Таким образом этот человек и оказался за столом, за которым мы с Антиподом как раз беседовали на высокую тему об основах нравственности.
— А мне, знаете ли, жена изменила, — не то проплакал, не то прохихикал человек, проглотив стакан «вина» и засовывая в рот бутерброд со шпротиной. Шпротина выскочила из рук, словно живая, упала сначала на рубашку, потом на брюки, наконец — на пол.
— Вот гадина, — сказал человек, имея в виду шпротину. Поднял шпротину с пола трясущимися пальцами и сунул в рот. — Никогда еще не было случая, — отметил он общеизвестную закономерность, — чтобы не упала и не оставила пятен на самых видных местах. Вы можете объяснить этот феномен природы? Нет? Я тоже. Почему все-таки так происходит? Чего ей не хватает? Я имею в виду не шпротину, а жену…

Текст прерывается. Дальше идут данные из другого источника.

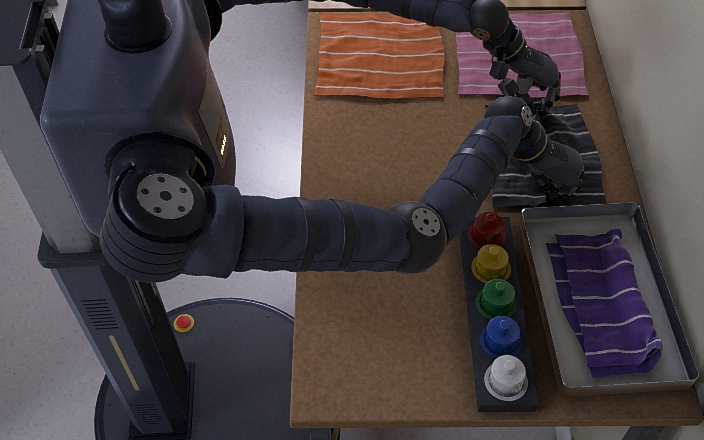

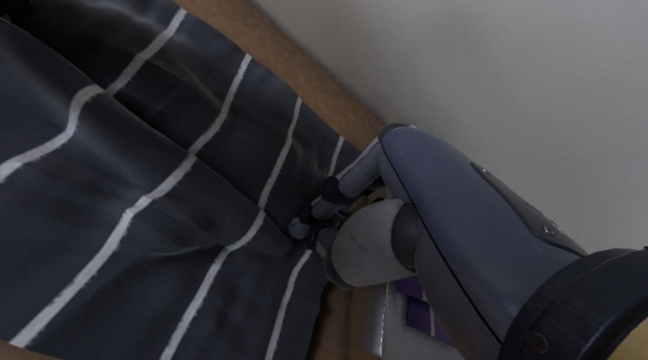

— Есть разные способы решения Вашей проблемы, — сказал я не столько с целью врачевания души этого человека, сколько просто для поддержания разговора. — Изменяйте ей сами. Но не заводите постоянную любовницу: хлопот не оберетесь. И не влюбляйтесь больше — это кончится новой драмой. Не можете разойтись, рассматривайте свою жену как чужую женщину, которая с Вами вроде бы изменяет кому-то другому.
Я хотел закончить свое назидание божественной формулой: предай предателя! Но обманутый муж опередил меня.
— Я все это и без тебя знаю, — раздраженно сказал он. — Легко изменить тому, кто тебе не изменяет. А ты попробуй изменить тому, кто тебе изменил! Ах, эта проклятая шпротина! Жена теперь меня сожрет за эти пятна. На весь квартал будет орать, что я — пропойца, неряха, негодяй.
Он ушел, унеся с собой свое банальное, общеизвестное, но не ставшее от этого легким, неизлечимое горе. Бог не лечит человеческое горе, подумал я, глядя ему вслед. Бог лишь разделяет страдания.
Все суета
Этот случай побудил нас к теоретической дискуссии.
— Старые моральные принципы, — сказал Антипод, — нелепы в применении к нашей реальности. К тому же они были изобретены как принудительные средства держать людей в узде и поддерживались силой страха и наказания.
— Нет никакой морали по принуждению, — возразил я. — Если тебя обязывают быть моральным, и ты поступаешь в соответствии с тем, что тебе предписывают, ты не морален. Ты поступаешь хорошо не в силу морали, а в силу принуждения. Мораль свободна. Мораль — это ограничения, которые берет на себя человек, имеющий свободу выбора в своих действиях. Причем берет добровольно, без принуждения. Возможно, делает он это, подражая каким-то образцам или будучи научен другими. Но подражание образцам и следование наставлениям учителя не есть принуждение.
— Попробуй, уговори людей быть нравственными только в одном этом отношении — в отношении между мужем и женой, — сказал Антипод. — А ведь они поженились по любви, обещали друг другу хранить верность. Что может удержать их от измены? Только одно: страх разоблачения, осуждения, наказания! Только это, и ничто другое. Причем заметь, как все происходит. Жена изменяет мужу. Он в отместку изменяет ей с чужой женой. И ты, проповедник морали, сам советуешь это как способ преодоления горя. Таким путем образуется океан измен, ураганы измен. Попробуй, останови этот ураган нравственными заклинаниями! Ты просто не знаешь того, как фактически утверждалась в обществе мораль: путем жесточайших расправ с теми, кто нарушал правила морали. В основе морали лежит не свободное решение человека быть хорошим, а насилие, наказание, кровь, кровь и кровь! Мораль без страха наказания за отступления от нее — ничего не значащая пустышка. Только страх наказания, причем — в конечном итоге физического, делает из отвратной твари, именуемой человеком, существо нравственное. Основу самого утонченного изобретения людей, т. е. морали, образует самое грубое насилие. Введи закон, по которому неверных супругов следует подвергать позорному наказанию, сразу как миленькие станут. Со временем идеология научится держать их в узде. Разумеется, идеология, подкрепленная средствами наказания. Только вот проблема: стоит ли овчинка выделки? Оправданы ли жестокие меры поддержания морали самими выгодами морального поведения? А может быть, всеобщая безнравственность лучше, чем нравственность ценой страха наказания? Возьми этого обманутого мужа! Он теперь познает прелести распутной жизни. Повторяю и настаиваю: идеологии предстоит утверждать в обществе нравственность, а не религии. Религия же обречена иметь дело лишь с самими фактами безнравственности.